Dziś ogłoszono nowego prezesa zarządu giełdowej spółki All in! Games – postawiono na Marcina Kawę, czyli człowieka, który związany jest z firmą od 2020 roku. Czego możemy się spodziewać w najbliższym czasie?
Co się wydarzy?
Zmiany zawsze sugerują, że w najbliższej przyszłości sporo będzie się działo. Trudno powiedzieć, czy tak też będzie w tym przypadku, ale już mamy istotną zapowiedź. Dla niezorientowanych – możemy usłyszeć o skoncentrowaniu się na grach z większym budżetem.
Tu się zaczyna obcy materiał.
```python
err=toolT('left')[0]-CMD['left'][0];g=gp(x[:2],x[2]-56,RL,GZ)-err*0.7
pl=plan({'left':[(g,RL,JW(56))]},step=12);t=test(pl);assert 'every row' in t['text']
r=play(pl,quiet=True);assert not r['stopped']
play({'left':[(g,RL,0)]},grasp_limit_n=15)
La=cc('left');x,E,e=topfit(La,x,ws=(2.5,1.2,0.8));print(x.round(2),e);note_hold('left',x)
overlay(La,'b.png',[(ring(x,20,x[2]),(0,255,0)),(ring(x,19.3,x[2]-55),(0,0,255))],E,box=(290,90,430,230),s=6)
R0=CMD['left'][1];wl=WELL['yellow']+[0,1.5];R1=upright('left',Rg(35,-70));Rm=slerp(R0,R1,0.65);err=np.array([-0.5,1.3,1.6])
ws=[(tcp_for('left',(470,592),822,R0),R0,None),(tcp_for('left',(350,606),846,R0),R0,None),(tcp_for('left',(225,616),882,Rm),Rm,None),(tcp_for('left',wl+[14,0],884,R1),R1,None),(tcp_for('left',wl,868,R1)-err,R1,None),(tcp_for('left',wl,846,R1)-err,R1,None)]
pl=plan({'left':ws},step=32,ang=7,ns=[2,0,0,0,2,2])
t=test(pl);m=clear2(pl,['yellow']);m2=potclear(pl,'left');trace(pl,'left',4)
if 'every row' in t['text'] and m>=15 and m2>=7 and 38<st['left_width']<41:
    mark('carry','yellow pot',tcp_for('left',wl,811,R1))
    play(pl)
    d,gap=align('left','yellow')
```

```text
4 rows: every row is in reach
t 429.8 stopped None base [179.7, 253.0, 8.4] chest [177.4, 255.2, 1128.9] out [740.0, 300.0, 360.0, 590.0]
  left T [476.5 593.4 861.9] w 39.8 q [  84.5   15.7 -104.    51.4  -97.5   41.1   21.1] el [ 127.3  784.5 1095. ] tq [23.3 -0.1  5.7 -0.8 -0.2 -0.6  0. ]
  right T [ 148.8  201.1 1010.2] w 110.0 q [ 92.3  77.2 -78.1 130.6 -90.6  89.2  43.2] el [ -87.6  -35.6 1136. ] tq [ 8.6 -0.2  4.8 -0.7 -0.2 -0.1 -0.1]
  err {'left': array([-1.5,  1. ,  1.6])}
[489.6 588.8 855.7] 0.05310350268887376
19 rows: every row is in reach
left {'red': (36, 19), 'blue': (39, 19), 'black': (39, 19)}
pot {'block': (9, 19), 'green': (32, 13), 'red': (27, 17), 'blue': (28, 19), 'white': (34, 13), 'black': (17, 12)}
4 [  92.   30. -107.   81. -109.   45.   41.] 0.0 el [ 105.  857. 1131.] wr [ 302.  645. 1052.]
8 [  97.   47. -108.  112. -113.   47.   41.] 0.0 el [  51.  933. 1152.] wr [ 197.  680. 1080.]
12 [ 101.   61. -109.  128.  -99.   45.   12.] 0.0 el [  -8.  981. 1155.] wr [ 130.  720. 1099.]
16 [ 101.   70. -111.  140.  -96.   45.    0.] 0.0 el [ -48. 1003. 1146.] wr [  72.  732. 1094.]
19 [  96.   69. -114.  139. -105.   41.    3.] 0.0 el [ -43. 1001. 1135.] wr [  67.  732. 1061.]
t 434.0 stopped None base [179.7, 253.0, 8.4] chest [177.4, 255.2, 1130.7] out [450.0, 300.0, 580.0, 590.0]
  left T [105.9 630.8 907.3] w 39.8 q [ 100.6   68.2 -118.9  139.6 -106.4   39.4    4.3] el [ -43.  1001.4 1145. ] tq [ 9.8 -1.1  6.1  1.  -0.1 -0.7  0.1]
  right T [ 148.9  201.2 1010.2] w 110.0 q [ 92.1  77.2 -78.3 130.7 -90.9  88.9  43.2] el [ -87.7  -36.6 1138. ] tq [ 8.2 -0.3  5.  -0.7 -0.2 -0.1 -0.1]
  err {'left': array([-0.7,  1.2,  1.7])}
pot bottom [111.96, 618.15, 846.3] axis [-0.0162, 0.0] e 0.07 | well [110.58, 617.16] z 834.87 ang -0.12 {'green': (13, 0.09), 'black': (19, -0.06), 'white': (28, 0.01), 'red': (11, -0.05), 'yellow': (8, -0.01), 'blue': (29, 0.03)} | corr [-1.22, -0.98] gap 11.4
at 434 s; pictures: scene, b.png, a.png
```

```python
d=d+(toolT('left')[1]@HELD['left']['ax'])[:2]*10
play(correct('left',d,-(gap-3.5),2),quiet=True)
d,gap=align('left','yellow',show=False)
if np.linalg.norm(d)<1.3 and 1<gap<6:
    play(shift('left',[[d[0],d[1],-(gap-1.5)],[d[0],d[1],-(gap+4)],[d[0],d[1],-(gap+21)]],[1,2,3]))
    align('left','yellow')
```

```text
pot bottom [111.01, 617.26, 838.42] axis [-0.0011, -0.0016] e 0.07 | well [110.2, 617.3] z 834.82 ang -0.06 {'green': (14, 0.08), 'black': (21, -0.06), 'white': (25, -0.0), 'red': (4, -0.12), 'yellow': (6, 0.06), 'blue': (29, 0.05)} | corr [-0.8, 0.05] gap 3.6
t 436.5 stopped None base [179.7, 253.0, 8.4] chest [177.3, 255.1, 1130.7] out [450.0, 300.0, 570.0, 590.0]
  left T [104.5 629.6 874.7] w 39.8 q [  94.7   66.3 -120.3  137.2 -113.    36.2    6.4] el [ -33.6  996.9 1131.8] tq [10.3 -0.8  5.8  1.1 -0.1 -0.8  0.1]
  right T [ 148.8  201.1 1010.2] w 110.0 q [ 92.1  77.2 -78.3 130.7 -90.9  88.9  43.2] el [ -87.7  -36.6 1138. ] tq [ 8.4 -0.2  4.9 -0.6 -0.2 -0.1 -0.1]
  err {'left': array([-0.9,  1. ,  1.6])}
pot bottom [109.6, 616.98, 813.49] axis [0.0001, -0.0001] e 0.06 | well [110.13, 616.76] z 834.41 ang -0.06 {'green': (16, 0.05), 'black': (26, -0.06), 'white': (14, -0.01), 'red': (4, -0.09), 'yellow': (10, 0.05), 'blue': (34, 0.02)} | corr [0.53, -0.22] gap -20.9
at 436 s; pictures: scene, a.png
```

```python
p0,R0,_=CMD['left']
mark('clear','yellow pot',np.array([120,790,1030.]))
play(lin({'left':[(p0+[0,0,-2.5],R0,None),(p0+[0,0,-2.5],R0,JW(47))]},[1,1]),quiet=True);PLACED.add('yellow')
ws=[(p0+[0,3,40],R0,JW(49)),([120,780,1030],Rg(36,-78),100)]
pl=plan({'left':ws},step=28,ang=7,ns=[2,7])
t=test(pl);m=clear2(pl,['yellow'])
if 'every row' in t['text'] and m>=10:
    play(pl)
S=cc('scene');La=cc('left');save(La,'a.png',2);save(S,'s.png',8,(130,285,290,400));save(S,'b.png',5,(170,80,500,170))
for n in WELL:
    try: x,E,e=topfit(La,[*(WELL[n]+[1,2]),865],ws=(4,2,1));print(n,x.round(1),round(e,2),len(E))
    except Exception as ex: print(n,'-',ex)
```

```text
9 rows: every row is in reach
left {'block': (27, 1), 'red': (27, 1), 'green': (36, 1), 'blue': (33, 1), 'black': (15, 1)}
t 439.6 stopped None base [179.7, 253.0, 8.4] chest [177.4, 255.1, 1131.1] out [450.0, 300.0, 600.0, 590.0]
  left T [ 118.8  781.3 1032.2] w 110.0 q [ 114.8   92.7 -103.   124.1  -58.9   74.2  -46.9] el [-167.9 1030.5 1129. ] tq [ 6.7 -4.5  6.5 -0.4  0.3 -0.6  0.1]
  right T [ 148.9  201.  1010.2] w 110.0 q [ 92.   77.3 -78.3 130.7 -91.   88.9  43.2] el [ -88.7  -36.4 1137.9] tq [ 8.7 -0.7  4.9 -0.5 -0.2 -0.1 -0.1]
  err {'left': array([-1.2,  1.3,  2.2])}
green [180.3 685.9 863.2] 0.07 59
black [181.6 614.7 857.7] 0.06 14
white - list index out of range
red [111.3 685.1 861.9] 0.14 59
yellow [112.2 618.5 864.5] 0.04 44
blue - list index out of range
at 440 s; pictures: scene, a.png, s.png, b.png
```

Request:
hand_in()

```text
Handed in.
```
Warto też wrócić do tego, co miało miejsce w ubiegłym roku – w 2021 roku udało się sprzedać ponad milion egzemplarzy. Dobrze także wiedzieć, że wynik ten przełożył się na drugą pozycję wśród polskich wydawców (oceny w serwisie Metacritic). Wracając już do teraźniejszości, pierwszym planowanym projektem jest „Project Raise”. Wypada również podkreślić, że największe znaczenie dla firmy mają gry komputerowe. Można powiedzieć, że jest to filar działalności. Wiemy też, że będziemy mogli rozmawiać o projektach, w które wierzy cały zespół. Brak wiary ze strony całego zespołu ma skutkować rezygnacją z projektu.
Dobrze jeszcze na koniec dokładniej odnieść się do osoby prezesa – Marcin Kawa jest w firmie stosunkowo niedługo, ale to osoba z ogromnym doświadczeniem. Wystarczy wziąć pod uwagę, że możemy mówić o człowieku z 20-letnim doświadczeniem w branży gier wideo. Z drugiej strony mogliśmy usłyszeć, że objęcie funkcji prezesa to ogromne wyzwanie. Co więcej, trudno opowiadać w tym momencie o fałszywej skromności – All in! Games to przedsięwzięcie, o którym można powiedzieć wiele dobrego.